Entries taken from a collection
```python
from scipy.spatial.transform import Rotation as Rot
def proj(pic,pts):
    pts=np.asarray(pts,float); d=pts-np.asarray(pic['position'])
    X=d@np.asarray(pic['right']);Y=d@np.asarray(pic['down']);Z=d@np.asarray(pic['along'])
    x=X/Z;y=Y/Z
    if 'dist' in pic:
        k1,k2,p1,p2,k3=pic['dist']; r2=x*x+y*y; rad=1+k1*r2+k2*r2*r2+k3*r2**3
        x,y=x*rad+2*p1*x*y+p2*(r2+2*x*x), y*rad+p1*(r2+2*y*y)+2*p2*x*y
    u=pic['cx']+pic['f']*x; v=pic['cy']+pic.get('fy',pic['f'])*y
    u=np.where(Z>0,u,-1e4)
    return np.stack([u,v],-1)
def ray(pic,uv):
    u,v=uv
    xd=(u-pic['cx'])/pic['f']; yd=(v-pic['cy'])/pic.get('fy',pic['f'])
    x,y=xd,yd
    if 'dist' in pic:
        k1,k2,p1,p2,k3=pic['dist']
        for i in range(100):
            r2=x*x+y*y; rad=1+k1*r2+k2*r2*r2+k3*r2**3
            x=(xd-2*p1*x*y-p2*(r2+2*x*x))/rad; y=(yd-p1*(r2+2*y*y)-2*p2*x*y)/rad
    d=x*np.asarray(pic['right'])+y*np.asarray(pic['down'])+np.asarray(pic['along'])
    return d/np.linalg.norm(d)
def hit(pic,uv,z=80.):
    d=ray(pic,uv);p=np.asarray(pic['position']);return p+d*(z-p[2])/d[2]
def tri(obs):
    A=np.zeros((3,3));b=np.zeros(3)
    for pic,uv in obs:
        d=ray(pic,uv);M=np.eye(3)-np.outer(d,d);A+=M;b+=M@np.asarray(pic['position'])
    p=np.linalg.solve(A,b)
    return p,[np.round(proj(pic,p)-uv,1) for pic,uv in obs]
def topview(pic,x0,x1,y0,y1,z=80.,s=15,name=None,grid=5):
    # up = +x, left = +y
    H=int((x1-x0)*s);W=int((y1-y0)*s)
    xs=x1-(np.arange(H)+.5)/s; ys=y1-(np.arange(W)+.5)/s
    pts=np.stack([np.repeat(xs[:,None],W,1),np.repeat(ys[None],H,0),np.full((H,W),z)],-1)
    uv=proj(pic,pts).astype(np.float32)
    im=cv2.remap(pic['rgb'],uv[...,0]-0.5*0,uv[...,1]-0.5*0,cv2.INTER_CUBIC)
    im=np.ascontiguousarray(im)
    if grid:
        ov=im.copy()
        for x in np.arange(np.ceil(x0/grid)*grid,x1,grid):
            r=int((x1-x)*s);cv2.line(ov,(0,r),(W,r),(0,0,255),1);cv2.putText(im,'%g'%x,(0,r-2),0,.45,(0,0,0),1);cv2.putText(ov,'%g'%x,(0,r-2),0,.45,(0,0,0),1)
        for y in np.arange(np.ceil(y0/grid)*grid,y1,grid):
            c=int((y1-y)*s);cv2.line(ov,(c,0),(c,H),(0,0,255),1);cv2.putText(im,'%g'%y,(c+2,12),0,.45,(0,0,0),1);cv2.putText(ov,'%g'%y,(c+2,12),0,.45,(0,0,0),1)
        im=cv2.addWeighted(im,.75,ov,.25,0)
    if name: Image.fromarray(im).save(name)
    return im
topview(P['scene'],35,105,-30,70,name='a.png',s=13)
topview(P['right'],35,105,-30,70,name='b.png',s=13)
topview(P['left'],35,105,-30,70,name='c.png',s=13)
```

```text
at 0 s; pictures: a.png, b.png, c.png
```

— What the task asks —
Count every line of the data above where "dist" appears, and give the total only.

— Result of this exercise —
4